Some of the Abe Cabinet members remain ambiguous about their possible visit to the controversial Yasukuni Shrine on August 15. Except for one who will be on an overseas trip that day, the rest have not yet relayed their final decisions. In less than a week, the world will commemorate the 68th anniversary of Japan’s surrender in the Second World War.
However, August 15 is more than just remembering Japan’s loss in the Pacific Region. The date holds a solemn observance when Japanese people visit the Yasukuni Shrine, home of those who died in the war including those convicted by the International Military Tribunal for the Far East (IMTFE) of war crimes. But the attention is not directed on the solemn ceremony but rather on who’s coming and who’s not among the cabinet members. Chief Cabinet Secretary Yoshihide Suga said that they will “refrain from saying which members of the Cabinet will or won’t go, or who can or can’t go as private individuals.” However, some have already made statements, giving hints should their presence be expected at the shrine. Only Education Minister Hakubun Shimomura gave a certain respond as his overseas trip the following week will keep him from visiting the Yasukuni Shrine on August 15.

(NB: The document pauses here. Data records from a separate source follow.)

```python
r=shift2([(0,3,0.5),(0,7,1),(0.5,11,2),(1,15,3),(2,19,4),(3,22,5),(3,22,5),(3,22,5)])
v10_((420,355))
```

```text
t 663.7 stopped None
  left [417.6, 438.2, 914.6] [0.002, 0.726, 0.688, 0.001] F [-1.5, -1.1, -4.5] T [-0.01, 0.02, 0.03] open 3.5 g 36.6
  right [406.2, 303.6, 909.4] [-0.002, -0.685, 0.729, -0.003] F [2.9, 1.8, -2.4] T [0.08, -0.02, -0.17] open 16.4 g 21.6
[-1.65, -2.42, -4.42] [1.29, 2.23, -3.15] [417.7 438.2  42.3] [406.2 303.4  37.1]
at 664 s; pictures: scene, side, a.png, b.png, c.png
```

Finance Minister Taro Aso stated that he had “already gone this year” to the shrine, referring to his spring visit with three other cabinet members. Tomomi Inada, Minister of State for Administrative Reform, believes it’s “acceptable to show gratitude and respect toward those who gave their lives for their country” and that she will make a decision appropriate to her current position. Minister of State for Reconstruction Takumi Nemoto said he already made a visit to the shrine this summer although he did not disclose when.

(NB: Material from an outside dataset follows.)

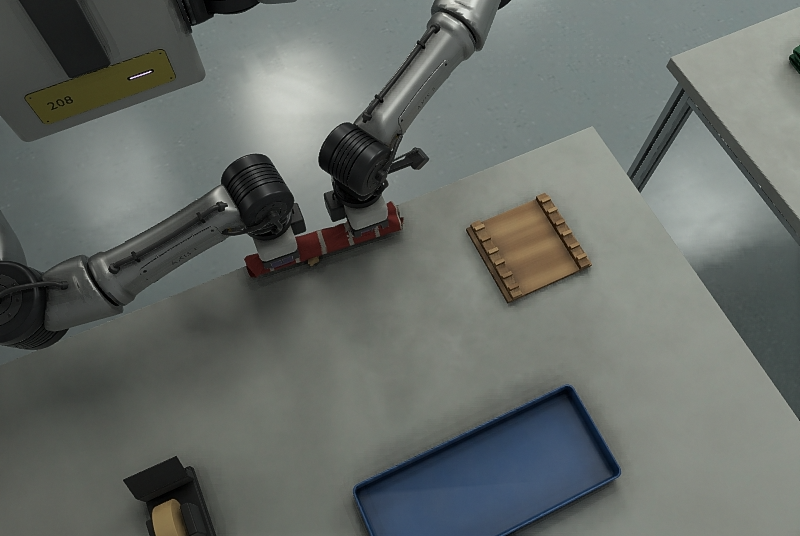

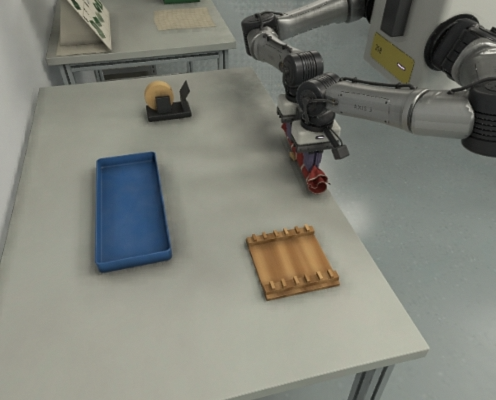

As for Prime Minister Shinzo Abe, the LDP chief said that he will not make a visit on August 15. Abe’s visit, or lack thereof, has been the most closely watched not just by the media but also the international community especially China and South Korea. The latter had already expressed its opposition to cabinet members’ visit. China, on the other hand, said it will never accept such moves. Both neighbours were under the Imperial Japanese rule and suffered from their militarism and so for them, a visit to the shrine is an assertive expression of Japan’s denial of its past or a glorification of their militarism.